Mexico means business when it comes to reforms in the energy sector. The Latin American nation is said to be “very very serious” about a shake-up in the industry and foreign companies are having more influence in the process. This is according to the senior executive overseeing Canadian Atco Group’s new division in the country.
James Delano has said that, despite challenges with involving private firms in the country’s former government monopoly controlled power and energy sectors, he is “very optimistic” it will happen.
He added: “I see a positive environment here.”
Delano, who was appointed vice-president and general manager of the company’s Mexican division in June 2014, has also said he believes Mexican authorities made the right decision in allowing firms like his to access the industrial and commercial electricity markets.
He was quoted by the Daily Oil Bulletin as saying: “[Mexico is] letting people like us come in and raise the bar. They are shifting to natural gas-fired power, where there are opportunities for Atco.”

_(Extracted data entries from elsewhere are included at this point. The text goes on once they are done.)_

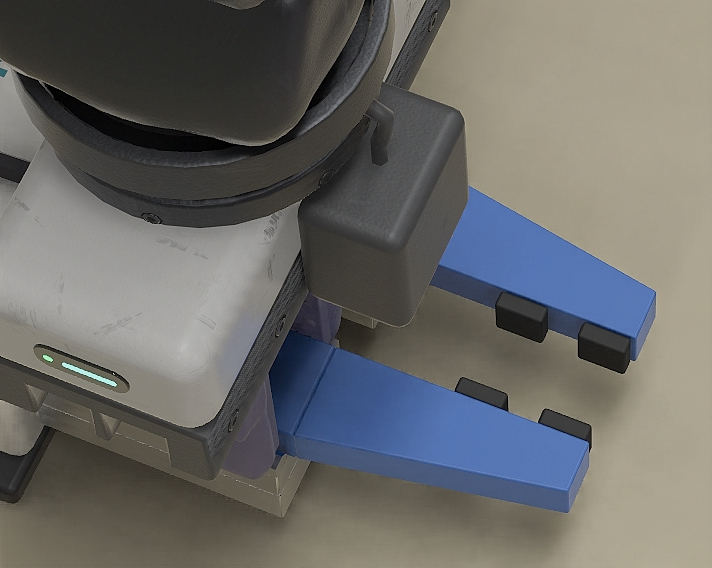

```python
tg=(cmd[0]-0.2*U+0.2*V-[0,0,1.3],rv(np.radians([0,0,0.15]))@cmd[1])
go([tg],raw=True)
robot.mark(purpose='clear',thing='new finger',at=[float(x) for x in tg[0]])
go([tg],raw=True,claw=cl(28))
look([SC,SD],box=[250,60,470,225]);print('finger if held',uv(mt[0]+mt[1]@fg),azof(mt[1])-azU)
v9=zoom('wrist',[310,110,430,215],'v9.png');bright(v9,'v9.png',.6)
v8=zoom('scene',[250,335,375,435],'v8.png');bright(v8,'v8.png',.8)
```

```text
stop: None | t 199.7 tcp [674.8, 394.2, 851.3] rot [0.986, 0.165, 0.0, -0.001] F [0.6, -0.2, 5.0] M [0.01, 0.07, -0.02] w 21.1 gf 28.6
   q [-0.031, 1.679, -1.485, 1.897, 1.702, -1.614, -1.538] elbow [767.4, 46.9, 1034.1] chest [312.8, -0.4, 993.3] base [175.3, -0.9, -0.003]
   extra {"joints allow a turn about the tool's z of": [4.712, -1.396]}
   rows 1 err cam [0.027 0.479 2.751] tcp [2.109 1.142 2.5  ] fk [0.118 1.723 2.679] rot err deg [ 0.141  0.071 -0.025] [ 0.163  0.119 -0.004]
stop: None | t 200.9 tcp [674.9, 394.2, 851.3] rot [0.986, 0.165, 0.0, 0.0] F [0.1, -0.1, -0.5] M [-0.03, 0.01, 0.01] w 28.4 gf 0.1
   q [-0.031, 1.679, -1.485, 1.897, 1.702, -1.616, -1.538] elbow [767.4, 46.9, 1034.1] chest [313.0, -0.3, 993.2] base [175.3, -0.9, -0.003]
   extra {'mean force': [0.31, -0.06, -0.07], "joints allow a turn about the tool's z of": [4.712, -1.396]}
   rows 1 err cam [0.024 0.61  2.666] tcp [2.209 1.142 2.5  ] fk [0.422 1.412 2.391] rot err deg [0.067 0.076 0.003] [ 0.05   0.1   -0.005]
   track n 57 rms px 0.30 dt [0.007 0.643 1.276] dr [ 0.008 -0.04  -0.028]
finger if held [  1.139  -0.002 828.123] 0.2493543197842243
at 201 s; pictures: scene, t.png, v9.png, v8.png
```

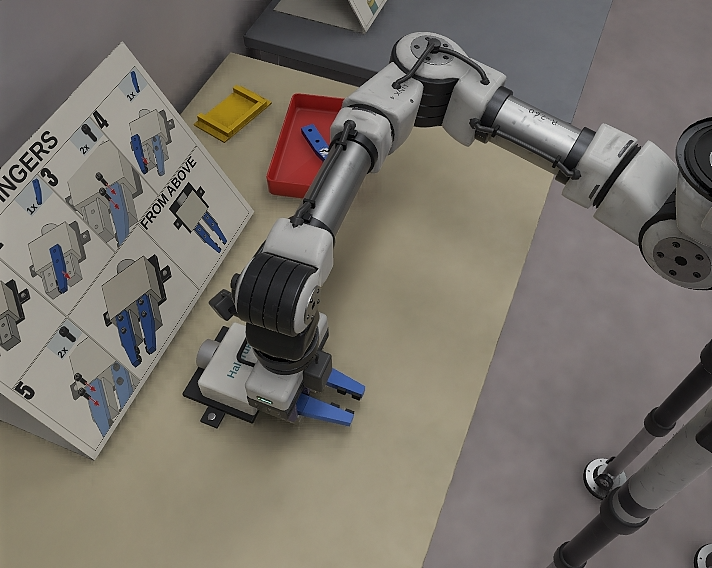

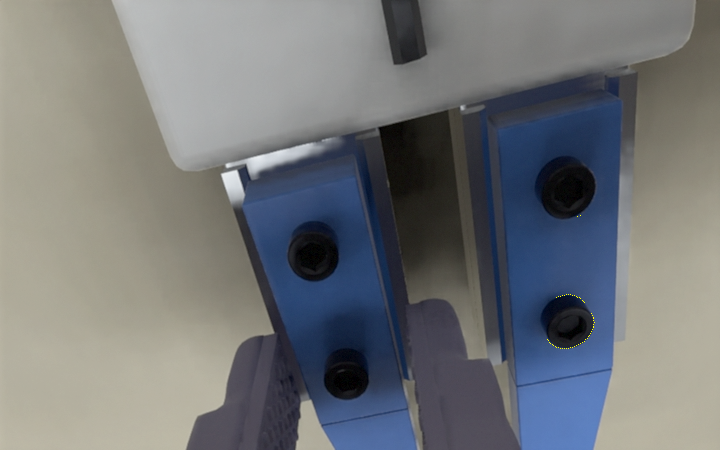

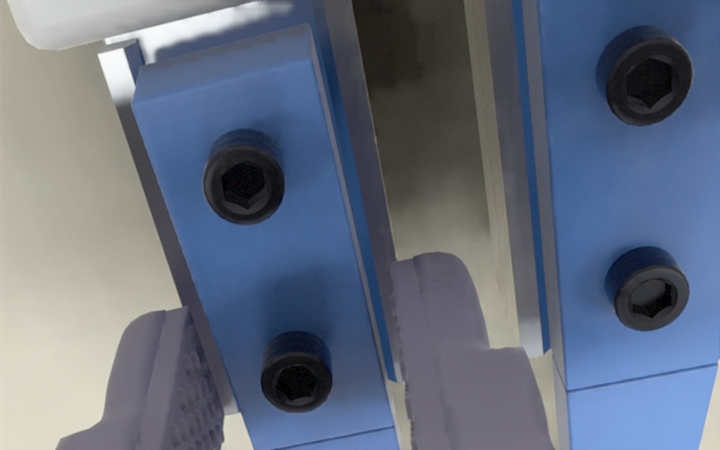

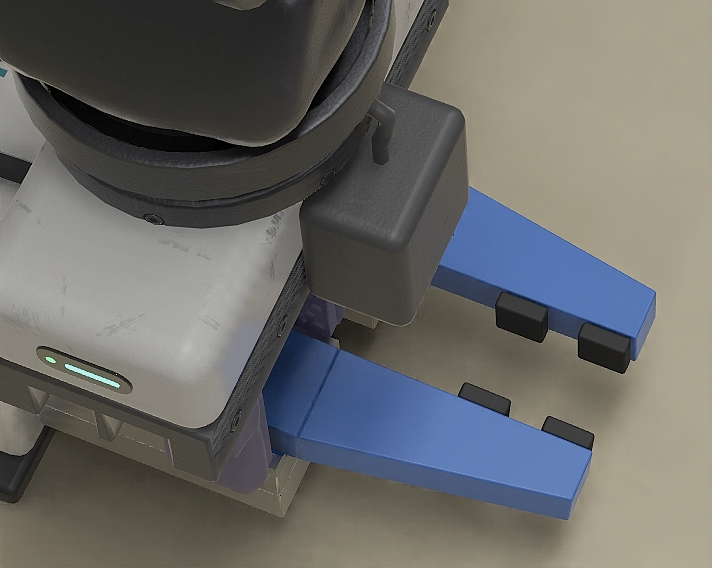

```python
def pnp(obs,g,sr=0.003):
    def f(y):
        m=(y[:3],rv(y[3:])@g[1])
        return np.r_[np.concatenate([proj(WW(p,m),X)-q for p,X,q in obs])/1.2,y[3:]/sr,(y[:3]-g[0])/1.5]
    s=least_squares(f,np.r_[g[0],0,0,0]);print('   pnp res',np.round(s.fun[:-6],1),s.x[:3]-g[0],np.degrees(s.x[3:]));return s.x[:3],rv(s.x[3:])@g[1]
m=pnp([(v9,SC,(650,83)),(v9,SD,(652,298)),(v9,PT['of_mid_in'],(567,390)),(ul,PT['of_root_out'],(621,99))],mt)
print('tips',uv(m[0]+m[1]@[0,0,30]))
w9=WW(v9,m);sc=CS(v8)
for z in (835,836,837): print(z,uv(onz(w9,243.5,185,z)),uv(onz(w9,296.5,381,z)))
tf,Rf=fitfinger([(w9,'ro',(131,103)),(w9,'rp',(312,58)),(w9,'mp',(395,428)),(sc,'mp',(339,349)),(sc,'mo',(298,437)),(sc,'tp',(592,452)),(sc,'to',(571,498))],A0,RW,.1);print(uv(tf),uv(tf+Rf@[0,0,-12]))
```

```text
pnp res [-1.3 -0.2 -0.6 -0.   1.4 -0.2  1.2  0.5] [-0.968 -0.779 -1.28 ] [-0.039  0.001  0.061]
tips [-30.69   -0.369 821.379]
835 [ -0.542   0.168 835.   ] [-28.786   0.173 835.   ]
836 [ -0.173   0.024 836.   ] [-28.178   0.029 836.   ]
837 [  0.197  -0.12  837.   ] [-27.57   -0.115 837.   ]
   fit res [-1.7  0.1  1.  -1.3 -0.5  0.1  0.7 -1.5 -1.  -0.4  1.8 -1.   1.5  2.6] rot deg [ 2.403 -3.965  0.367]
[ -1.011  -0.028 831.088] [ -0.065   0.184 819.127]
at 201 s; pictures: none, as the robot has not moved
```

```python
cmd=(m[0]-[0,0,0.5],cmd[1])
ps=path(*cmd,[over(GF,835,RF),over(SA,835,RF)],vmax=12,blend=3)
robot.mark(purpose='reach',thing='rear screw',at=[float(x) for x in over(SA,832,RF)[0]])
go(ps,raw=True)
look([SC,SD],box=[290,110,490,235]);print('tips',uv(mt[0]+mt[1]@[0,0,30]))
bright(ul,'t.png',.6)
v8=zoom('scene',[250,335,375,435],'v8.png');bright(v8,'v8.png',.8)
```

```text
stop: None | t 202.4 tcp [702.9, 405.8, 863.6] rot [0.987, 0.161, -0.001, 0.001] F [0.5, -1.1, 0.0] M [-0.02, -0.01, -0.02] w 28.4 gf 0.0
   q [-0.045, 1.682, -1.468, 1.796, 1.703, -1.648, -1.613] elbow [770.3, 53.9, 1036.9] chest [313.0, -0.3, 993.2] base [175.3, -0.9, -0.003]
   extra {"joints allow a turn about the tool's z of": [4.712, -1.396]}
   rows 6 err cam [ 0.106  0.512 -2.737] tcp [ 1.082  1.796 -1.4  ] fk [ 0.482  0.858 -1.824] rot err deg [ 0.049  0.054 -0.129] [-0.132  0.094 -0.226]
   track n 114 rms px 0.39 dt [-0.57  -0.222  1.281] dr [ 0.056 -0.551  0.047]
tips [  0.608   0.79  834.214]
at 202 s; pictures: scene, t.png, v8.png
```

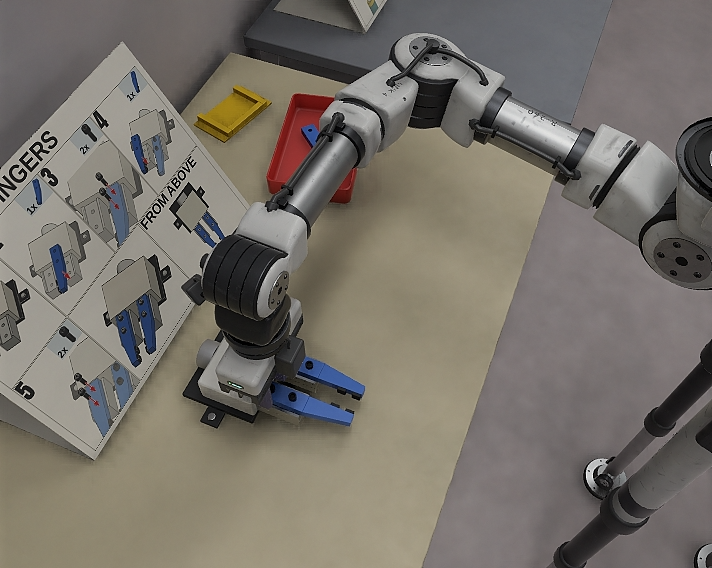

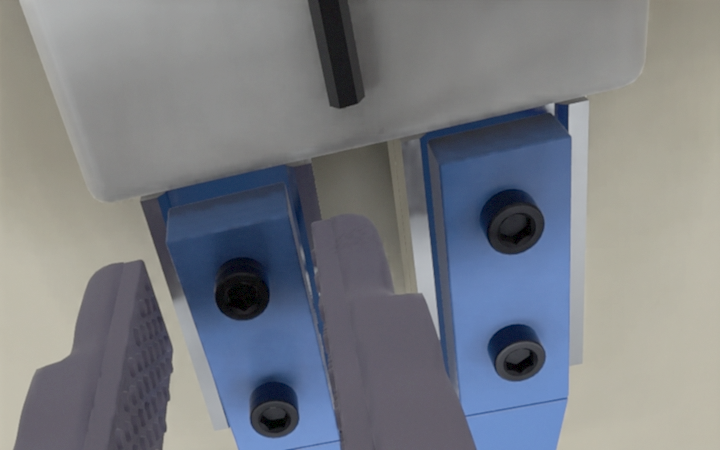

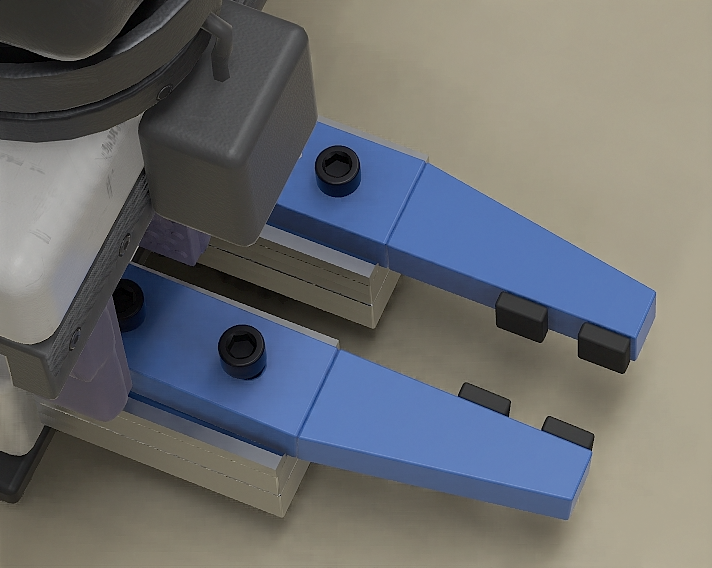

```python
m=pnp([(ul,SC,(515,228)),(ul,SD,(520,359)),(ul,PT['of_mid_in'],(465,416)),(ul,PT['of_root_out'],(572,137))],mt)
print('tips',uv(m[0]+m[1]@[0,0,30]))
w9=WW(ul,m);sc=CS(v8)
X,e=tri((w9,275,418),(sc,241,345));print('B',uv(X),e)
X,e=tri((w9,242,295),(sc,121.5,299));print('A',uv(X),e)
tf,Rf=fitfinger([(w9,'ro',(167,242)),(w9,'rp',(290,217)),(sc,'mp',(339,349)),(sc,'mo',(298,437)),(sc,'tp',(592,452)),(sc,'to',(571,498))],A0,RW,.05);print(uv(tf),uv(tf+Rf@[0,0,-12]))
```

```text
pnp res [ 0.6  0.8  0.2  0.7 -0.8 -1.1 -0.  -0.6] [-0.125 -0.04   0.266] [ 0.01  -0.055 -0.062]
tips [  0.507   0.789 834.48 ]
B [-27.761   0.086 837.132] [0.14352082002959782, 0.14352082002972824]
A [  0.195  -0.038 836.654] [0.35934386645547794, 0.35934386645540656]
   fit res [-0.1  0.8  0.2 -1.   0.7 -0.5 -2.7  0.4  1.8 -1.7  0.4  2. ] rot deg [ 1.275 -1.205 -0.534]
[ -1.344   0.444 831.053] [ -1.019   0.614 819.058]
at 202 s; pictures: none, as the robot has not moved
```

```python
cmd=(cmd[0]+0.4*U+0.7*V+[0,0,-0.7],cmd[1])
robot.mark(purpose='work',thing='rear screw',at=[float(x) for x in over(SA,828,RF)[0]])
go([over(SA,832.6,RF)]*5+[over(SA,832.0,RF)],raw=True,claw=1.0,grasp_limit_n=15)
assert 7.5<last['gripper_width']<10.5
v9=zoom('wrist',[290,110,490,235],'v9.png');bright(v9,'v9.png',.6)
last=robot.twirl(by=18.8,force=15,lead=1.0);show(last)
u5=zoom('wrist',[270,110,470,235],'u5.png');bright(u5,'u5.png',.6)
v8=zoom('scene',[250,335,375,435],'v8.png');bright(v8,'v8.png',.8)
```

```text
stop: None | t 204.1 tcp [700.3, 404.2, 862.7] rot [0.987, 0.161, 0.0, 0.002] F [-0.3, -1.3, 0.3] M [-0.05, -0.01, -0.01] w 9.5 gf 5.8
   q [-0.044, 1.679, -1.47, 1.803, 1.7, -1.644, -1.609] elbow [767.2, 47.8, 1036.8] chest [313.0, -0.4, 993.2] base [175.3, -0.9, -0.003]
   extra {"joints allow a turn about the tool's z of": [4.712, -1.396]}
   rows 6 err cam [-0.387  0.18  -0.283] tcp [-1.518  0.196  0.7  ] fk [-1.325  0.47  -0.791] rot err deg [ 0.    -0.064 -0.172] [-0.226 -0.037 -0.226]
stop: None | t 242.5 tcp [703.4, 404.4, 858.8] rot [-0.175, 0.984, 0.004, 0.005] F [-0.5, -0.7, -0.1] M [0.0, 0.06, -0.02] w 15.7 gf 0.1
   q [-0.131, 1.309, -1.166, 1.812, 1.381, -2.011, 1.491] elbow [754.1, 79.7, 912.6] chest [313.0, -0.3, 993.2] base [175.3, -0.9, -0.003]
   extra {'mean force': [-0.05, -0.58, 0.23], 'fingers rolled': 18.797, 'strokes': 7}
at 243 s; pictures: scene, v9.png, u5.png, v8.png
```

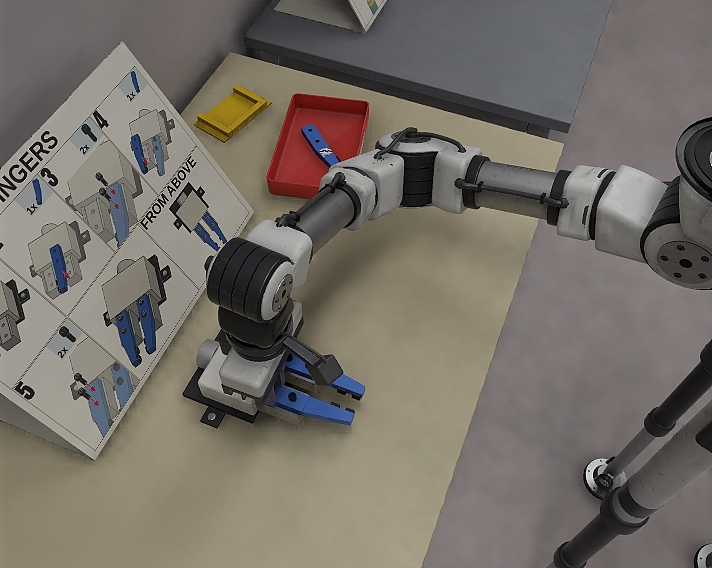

The executive also highlighted state-owned Petróleos Mexicanos’ diminishing role in the country’s energy sector, in which it has controlled production, distribution, refining, petroleum product marketing and the petrochemical sector.
“I think the government is serious about energy reform,” said Delano, who was born in Mexico but is married to a Canadian.
Delano has held various senior executive positions with Atco Structures & Logistics and Atco Sustainable Communities. His comments follow a patchy performance in the sector after Mexico’s recent radical shake-up of its energy sector.
The reform entered its first stage of implementation last year. Exploration blocks and oil and gas extractions are to be put out to tender, with both public and private companies taking part in the bid. Overall, 169 blocks will be offered, with 109 of those blocks comprised of exploration projects while the rest are extraction plans.
The federal government wants to hold two additional rounds, one per year. Investments of about $50bn are expected to come to Mexico within the 2015-2018 period.
However, Round One, as the first phase of the process of selling off rights to develop offshore and onshore oil and gas fields is called, has been branded a “disappointment”. Only two bids for the 14 blocks that were made available proved successful, according to media reports.
As a result, the National Hydrocarbon Commission (CNH) has changed the terms of bidding for a new phase that will involve five shallow Gulf of Mexico blocks. This new stage of the process will also open up bidding for 25 onshore fields, to be offered on 15 December, to companies with as little as $5m in assets.
In Delano’s view the CNH learned from the mistakes it made in the first phase — mainly its desire for too much of a government share of revenues, and a lack of sufficient transparency — and aggressive bidding is expected in this new phase in the lead-up to the end of 2015.
According to Delano, who is overseeing his company’s investment in power generation, natural gas pipelines and work camps, the country’s power industry regulator, CRE, will succeed in bringing about real competition.
“I think the government is serious about reform,” he said. “It’s Mexico’s way to a prosperous future. But these [CRE and CNH] are new agencies and people [officials with both entities] are learning.”
As a result of its energy sector reforms, Mexico has also seen a shift from heavy reliance on bunker fuel for power generation to natural gas. In Delano’s opinion, this change will lead to lower electricity rates for a longer period.
The benefits are also palpable. As a result of the shift to natural gas, CFE said carbon dioxide emissions have dropped by 68 million tonnes, or a decline of 27 per cent from 2012.
Mexican authorities have also recently tendered for the construction of 11 gas pipelines, with Canadian companies, including TransCanada Corporation and Atco, winning contracts worth about $1.6bn.
Atco has already outlined its plans to generate about 35 per cent of its electricity from renewable sources by 2035. The recent reforms, plus a determination to make an impact in Mexico’s power generation sector, are two key factors that will help the firm in its future dealings in the Latin American country.